A more interesting question would arise where a contractor employed under a JCT Design and Build Contract became insolvent. In the JCT’s design and build form, the equivalent financial ascertainment mechanism that applies after a contractor’s insolvency is carried out by the employer, not a “decision-maker” such as an architect or contract administrator. In these circumstances, would the employer’s statement be sufficient or would an adjudicator’s decision be required before a call on the bond could be made?
If an adjudicator’s decision was required, would there be sufficient time for this to be obtained before the expiry date of the relevant bond?

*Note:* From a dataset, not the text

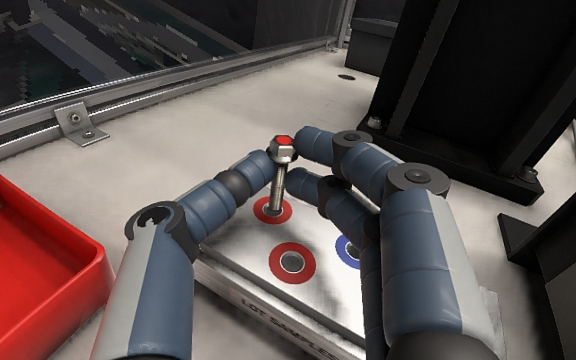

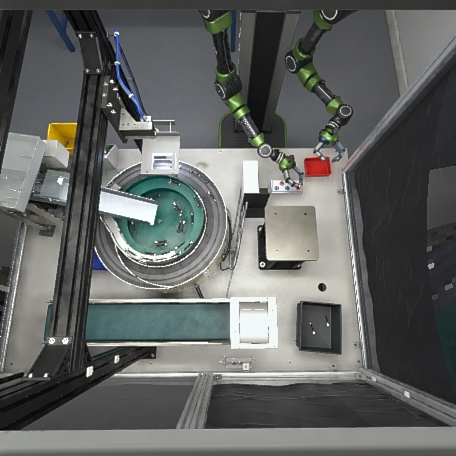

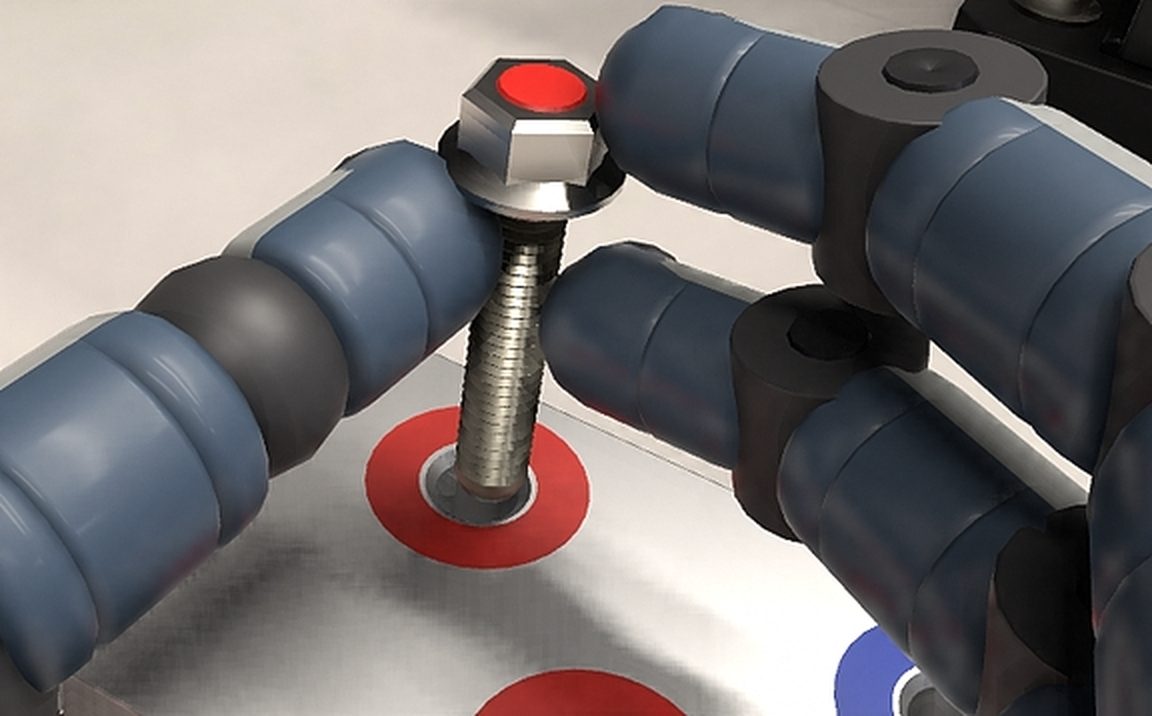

It is clear from the court’s decision in this case that (depending on the precise terms of the expiry provision in the bond) simply notifying the bond provider of a potential claim may not be sufficient to stop the bond expiring if the relevant sum claimed has not been “established and ascertained” at that time pursuant to the underlying contract.
Therefore, parties should carefully consider the terms of their performance bonds (and underlying contracts) to establish when an entitlement to call on the bond may crystallise and how this corresponds to any express expiry date in the bond.
This article was written by Partner Steven Carey at Charles Russell Speechlys and first published as a blog by Practical Law Construction on 4 March 2010. For more information, please contact Steven on +44 (0)20 7427 1062 or at email@example.com.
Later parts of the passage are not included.